Harder under stress
Hydrogels are generally weak materials because they contain only a small fraction of highly water-swollen polymeric material. Strength can be increased by adding additional crosslink or interpenetration networks with sacrificial bonds to improve toughness; however, these properties deteriorate upon stretching and may be slow to recover after relaxation. Liu et al. developed polyethylene glycol hydrogels crosslinked with moderate fractions of polymers that form sliding rings. These allow the chain to orient in parallel when stretched, which leads to rapid and reversible stress-induced crystallization and therefore much stronger hydrogels.
Science, aaz6694, this number p. 1078
Most resistant hydrogels are strengthened by introducing sacrificial structures that can dissipate input energy.
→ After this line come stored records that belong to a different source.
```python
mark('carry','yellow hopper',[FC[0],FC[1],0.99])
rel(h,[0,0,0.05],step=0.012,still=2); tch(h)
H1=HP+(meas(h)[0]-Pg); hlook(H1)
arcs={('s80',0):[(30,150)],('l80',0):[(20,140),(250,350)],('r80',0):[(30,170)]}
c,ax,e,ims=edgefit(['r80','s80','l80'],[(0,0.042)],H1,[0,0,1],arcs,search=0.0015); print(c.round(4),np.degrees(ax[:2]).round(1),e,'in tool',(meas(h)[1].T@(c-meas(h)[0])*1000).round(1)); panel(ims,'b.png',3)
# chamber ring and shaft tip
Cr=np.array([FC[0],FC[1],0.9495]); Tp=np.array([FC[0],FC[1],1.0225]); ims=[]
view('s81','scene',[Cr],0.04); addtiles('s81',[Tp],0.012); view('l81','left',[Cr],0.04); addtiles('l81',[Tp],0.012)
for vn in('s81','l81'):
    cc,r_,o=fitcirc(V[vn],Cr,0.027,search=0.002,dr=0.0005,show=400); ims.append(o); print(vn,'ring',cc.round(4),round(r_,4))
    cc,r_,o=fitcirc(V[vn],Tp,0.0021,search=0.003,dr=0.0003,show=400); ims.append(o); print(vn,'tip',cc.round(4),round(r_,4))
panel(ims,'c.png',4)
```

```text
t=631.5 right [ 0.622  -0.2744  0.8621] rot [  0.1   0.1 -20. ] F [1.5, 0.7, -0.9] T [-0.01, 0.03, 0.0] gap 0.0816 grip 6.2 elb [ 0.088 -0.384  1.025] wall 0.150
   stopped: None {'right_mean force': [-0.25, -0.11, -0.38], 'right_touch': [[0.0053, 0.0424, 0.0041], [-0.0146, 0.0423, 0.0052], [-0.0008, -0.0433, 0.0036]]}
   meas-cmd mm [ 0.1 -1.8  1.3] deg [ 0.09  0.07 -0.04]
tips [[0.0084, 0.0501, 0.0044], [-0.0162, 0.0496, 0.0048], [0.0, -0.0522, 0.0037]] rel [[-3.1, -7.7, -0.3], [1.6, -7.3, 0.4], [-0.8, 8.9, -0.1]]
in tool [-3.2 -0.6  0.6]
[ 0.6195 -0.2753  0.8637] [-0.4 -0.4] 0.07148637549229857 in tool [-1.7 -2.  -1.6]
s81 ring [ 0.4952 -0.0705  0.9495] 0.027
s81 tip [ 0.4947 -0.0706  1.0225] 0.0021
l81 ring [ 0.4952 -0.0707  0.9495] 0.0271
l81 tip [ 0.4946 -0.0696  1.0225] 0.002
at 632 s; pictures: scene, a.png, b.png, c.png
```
However, because sacrificial damage cannot recover quickly, the toughness of these gels drops dramatically during consecutive cyclic charges. We propose a damage-free reinforcement strategy for hydrogels using strain-induced crystallization. For slip ring gels in which the polyethylene glycol chains are strongly oriented and mutually exposed under great strain, crystallinity forms and melts with elongation and shrinkage, resulting in both rapid recovery of almost 100%. extension energy and excellent toughness of 6.6 to 22 megajoules per square meter, which is an order of magnitude greater than the toughness of homogeneous covalently crosslinked polyethylene glycol gels.